Поэтому Филипп буквально вылетел из остановившейся перед замком кареты. Он взбежал по ступеням под недоумевающие, растерянные оклики Родерта, будто плохие мысли за ним гнались. Ему нужно было заняться чем-то. Сначала отправить письмо. Потом передать слова отца матери. Все. И про здоровье, и про планы, и, конечно, про женитьбу. Филипп уже представлял её лицо в тот момент.

Но, стоило Филиппу войти в кабинет, как вся решимость испарилась. Он сел в кресло, достал лист, перьевую ручку… и замер. Голова опустела, рука не хотела двигаться, но он всё же заставил себя написать несколько строк, а потом, не перечитывая, чтобы не появилось желания переписать или не отправлять вовсе, сложил, как делала Анна, в форме журавля и выпустил птицу в открытое окно. Ветер подхватил письмо, и, размахивая бумажными крыльями, журавлик полетел на север.

Не закрывая окно, Филипп вернулся в кресло. Перед ним лежало ещё несколько пустых листов. Он открыл ящик и достал сломанный телепортатор. Тот пролежал без дела почти два месяца. Филипп не смог починить его сам и оставил попытки, а теперь вдруг ударил себя по лбу — как он мог не подумать раньше!

Схватив перо, Филипп написал имя Уибера.

* * *
Анна провела рукой по подоконнику — пальцы оставили след на плотном слое пыли, — распахнула окно и вдохнула сырой осенний воздух. Возвращаться домой было намного приятнее, чем она представляла. С того момента, как они все, с ещё живым Хогом, переместились в многострадальный посёлок, а после, едва побывав дома, отправились на Форкселли, прошло полгода.

Второй материк встретил их неоновыми огнями, стеклянными небоскрёбами и совершенно другими людьми. Мир без сословных делений, где все были равны перед законом и перед Советом Магии, который имел здесь намного больше власти, чем на Мэтрике. И всё здесь казалось лучше: еда вкуснее, постели мягче, люди сговорчивее. Одно омрачало те несколько месяцев: деньги. Гербы Пироса оценивались дёшево, и найденные богатства внезапно оказались довольно скромной суммой.

— Анка, мы не проживём здесь дольше на такие деньги, серьёзно, — сказал однажды Орел, и тогда в голову Анны впервые закралась мысль, что их дела и правда идут не так, как бы ей хотелось.

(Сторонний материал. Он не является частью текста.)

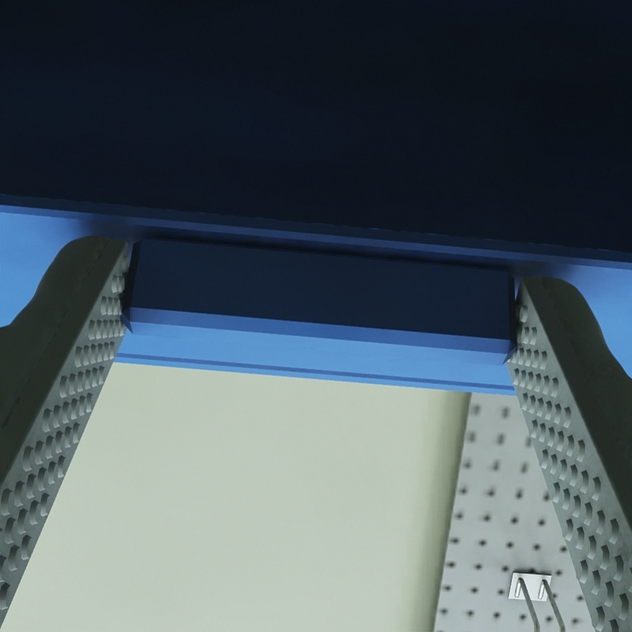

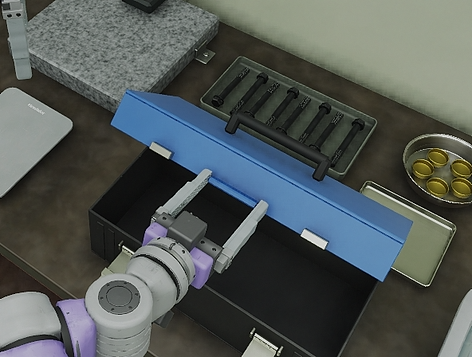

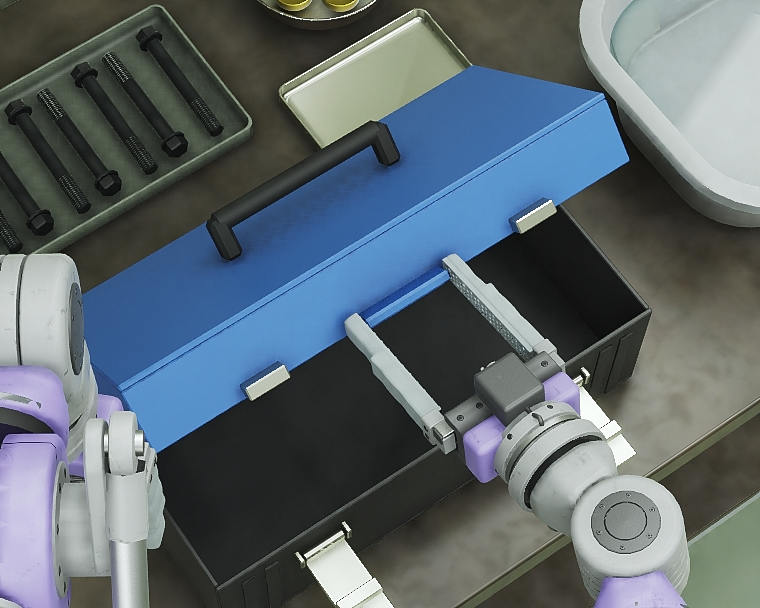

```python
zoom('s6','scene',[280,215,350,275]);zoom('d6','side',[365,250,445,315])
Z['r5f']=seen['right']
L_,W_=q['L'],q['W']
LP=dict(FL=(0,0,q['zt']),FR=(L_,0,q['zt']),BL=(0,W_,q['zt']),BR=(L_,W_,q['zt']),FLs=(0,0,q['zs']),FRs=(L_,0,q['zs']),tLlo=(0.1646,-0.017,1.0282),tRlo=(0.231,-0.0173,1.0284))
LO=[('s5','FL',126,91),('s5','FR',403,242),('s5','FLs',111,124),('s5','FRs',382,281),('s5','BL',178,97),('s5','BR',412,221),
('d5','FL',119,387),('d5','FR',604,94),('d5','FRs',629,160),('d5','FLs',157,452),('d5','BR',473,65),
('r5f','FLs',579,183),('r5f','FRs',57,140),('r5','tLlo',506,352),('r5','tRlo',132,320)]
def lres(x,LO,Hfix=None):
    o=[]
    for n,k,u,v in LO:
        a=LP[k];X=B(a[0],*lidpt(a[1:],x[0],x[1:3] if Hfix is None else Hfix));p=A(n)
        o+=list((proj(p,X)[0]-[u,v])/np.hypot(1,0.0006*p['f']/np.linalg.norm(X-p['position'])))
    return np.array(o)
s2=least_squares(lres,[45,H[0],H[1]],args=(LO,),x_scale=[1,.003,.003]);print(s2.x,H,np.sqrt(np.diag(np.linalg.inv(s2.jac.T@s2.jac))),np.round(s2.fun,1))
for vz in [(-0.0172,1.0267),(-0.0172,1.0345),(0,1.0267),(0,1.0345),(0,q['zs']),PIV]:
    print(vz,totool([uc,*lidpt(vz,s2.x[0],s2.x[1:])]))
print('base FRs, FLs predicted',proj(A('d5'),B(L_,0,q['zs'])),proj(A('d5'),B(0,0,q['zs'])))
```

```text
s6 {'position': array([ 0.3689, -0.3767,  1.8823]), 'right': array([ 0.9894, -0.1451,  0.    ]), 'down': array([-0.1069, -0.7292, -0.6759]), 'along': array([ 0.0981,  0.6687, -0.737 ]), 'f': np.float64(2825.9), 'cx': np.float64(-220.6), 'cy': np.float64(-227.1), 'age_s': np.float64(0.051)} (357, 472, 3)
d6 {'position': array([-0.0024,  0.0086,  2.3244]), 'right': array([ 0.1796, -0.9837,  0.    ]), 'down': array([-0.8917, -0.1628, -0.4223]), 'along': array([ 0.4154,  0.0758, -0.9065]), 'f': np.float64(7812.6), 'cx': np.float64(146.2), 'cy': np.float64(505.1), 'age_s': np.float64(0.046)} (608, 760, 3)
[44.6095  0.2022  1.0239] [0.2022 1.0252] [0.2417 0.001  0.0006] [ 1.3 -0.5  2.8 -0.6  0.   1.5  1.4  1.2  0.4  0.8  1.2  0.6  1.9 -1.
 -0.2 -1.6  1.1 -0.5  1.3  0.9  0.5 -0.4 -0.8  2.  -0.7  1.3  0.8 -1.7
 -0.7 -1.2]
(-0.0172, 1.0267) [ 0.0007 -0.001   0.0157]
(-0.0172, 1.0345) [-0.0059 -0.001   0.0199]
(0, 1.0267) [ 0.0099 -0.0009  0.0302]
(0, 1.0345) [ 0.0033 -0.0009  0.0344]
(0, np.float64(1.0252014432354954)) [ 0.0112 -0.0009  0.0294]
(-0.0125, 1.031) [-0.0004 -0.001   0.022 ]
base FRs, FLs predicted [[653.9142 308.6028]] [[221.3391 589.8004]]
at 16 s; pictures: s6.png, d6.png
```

Чудесным образом, где бы они ни находились, Хог моментально заводил знакомства и находил работу, за которую платили весьма прилично. У Анны так не выходило, и в итоге она сдалась. Они вернулись на Пирос быстрее, чем предполагалось. В глубине души Анна надеялась не возвращаться вообще.

Она разочарованно покачала головой и вдруг заметила прибившуюся к углу рамы бумажку. Грязная, успевшая несколько раз вымокнуть и высохнуть, она едва ли напоминала журавлика, но Анна его узнала и хмыкнула. Бумага кое-как вылезла из укрытия и порвалась несколько раз, пока Анна пыталась её раскрыть. Буквы размазались, размылись, но она кое-как разобрала написанное, и брови её сошлись над переносицей, губы сжались в тонкую линию.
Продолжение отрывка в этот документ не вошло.